Heritage Lottery Fund - Lottery Funded

D.W. Clayton 

When the Second World War started my farther was employed as a gardener/handyman by Captain Peter Bell at a house called “THE CAMP” in the village of Steeple Clayton Nr Buckingham.

Early in 1940 his employer advised him that the house was being taken over by the government for the duration of the war and he was asked to stay on as caretaker until the new occupants arrived. This turned out to be members of the W.R.N.S. who asked him to stay on and to grow as many vegetables as was possible to help feed the girls who would be staying there.We knew the girls worked in shifts being taken each day to Bletchley Park but did not know what they were doing until many years after the war was over.

The house did not have a mains water supply.

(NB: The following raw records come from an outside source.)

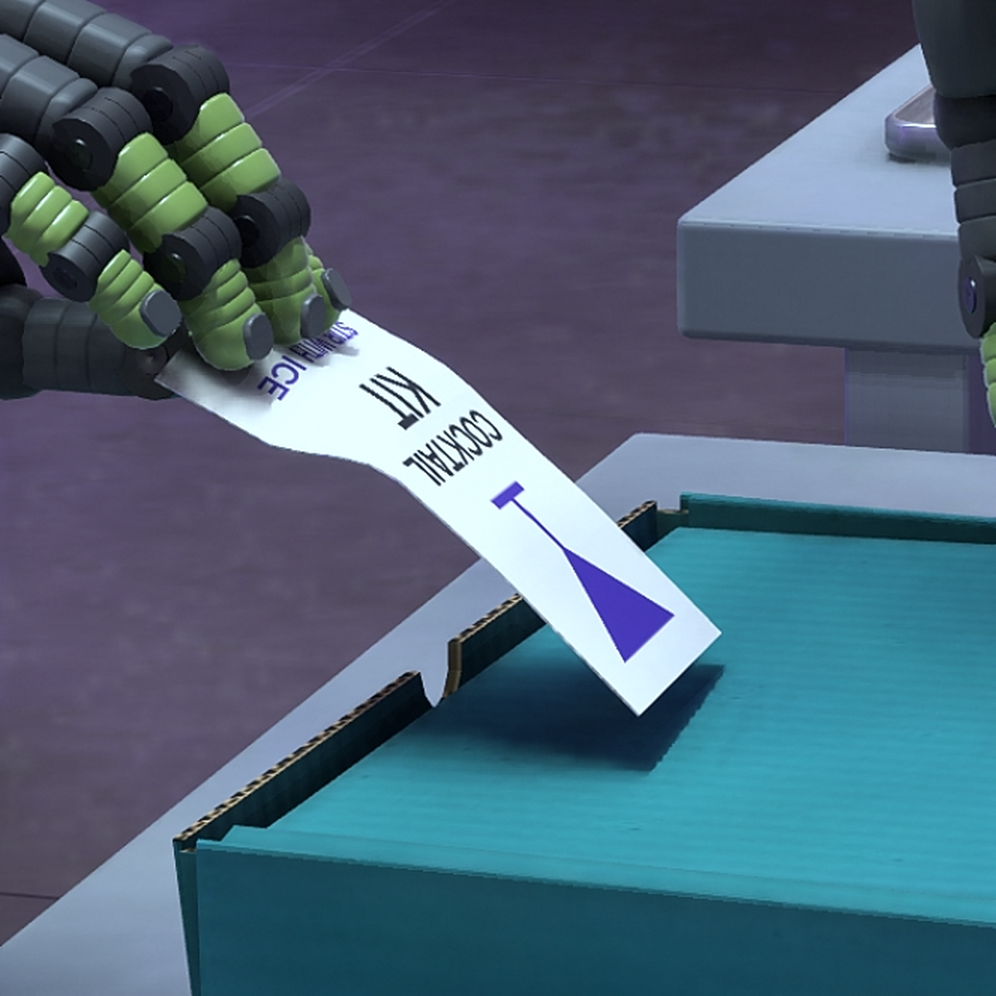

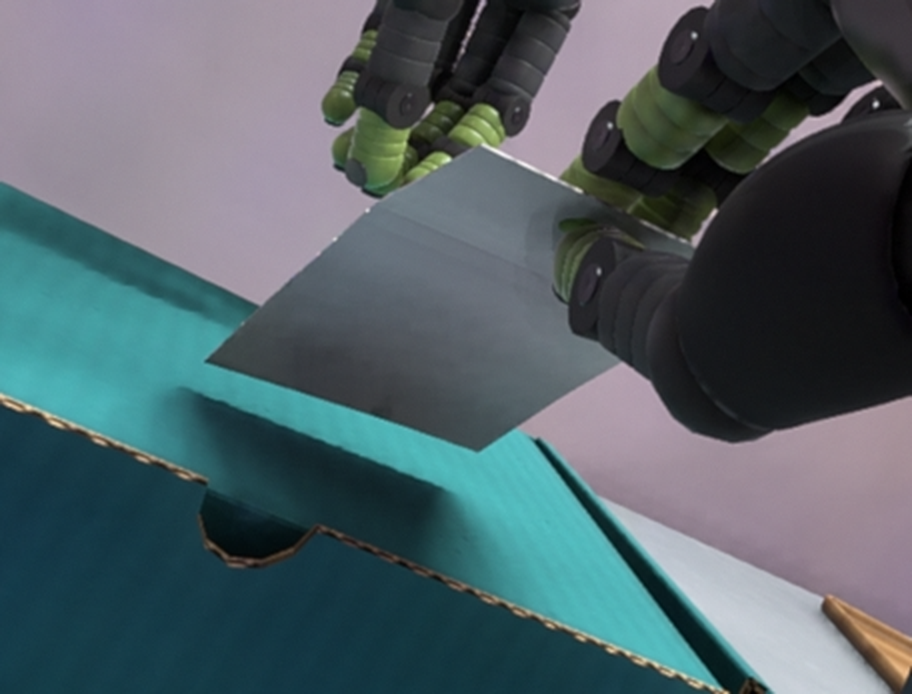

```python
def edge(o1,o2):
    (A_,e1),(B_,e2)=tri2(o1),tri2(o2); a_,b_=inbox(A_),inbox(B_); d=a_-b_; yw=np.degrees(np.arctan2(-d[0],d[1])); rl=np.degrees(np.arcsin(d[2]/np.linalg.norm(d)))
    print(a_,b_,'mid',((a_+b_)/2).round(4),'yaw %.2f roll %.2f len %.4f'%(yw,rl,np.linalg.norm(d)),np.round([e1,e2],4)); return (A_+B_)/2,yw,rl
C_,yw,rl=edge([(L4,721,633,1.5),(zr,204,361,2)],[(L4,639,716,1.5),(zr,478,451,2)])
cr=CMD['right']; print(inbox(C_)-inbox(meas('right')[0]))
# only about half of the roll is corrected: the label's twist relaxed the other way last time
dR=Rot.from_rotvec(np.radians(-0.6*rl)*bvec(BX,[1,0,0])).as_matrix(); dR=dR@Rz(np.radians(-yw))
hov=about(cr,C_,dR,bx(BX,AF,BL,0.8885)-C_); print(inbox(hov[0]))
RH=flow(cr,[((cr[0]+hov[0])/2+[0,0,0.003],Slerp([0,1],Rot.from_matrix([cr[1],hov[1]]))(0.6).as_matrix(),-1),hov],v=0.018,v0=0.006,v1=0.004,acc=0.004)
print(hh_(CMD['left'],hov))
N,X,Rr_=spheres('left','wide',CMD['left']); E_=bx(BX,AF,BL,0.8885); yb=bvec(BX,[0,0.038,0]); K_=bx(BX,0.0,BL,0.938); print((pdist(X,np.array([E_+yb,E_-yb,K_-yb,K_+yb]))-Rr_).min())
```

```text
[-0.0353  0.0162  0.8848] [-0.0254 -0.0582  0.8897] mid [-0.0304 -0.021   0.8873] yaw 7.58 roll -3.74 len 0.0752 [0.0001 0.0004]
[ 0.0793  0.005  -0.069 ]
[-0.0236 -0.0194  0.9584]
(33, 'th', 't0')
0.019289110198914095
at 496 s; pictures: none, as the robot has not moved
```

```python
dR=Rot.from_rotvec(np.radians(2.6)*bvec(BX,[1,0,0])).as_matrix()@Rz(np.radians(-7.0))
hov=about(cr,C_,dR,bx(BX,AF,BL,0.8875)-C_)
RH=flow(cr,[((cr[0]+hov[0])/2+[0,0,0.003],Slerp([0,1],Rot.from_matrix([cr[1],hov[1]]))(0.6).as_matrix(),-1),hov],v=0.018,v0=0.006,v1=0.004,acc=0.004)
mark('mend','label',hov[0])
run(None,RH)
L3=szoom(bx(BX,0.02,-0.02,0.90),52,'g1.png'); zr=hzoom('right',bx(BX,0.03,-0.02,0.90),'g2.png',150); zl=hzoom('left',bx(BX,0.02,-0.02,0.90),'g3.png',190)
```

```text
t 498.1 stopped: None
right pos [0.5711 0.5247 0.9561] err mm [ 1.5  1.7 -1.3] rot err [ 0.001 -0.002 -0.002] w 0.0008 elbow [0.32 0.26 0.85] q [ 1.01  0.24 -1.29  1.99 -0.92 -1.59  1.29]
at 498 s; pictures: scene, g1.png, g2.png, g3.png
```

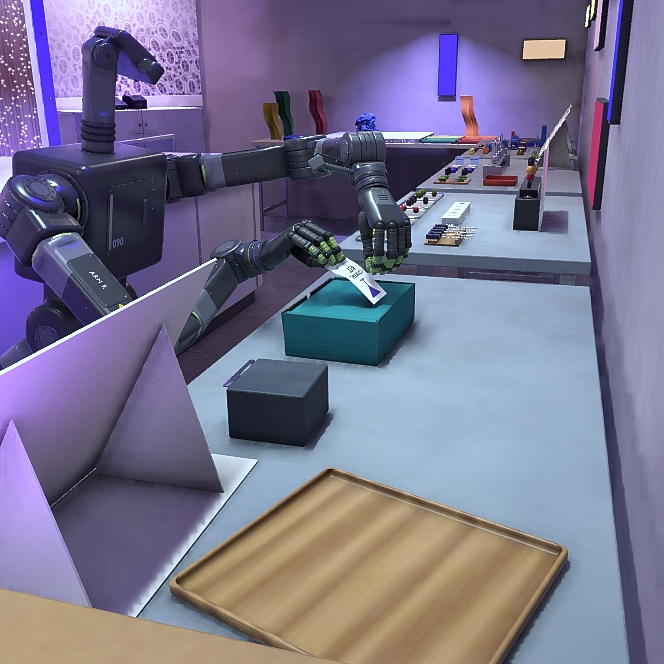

It was supplied by a very ancient petrol engine pump from a well in the allotments across the road. Often this engine would not start and my father had to pump it  up by hand several times a day because the girls used rather a lot of water but the well never ran dry.

When the girls discovered that my mother did sewing and washing she was inundated with requests for her to do repairs to clothing etc but it was mainly starching their best collars because none of them liked doing that job.

A large hut was erected in the grounds as a recreation room in which they had film shows every Monday evening and my father and I were invited to go whenever we wanted to (mother could not go because she had my 3 year old brother to look after.)


In spring 1942 my pet white angora rabbit had a litter of seven white babies when some of the girls saw them they wanted them as pets. After much cajoling the officer in charge finally agreed and they went to their new home. Now when the rabbits were fully grown the officer decided that they must go in the pot, but the girls refused to eat them so my father was told to take them to the local butcher who skinned them and sold them back to the camp cookhouse as wild rabbits, so the girls ate them after all but did not know it. All those involved were sworn to secrecy otherwise there would have been a riot.


The Barn where the W.R.N.S. kept their transport has a brass plate on the roadside wall which states that Oliver Cromwell slept there the night before the battle for Hillesdon and that he stabled his horses in the village church.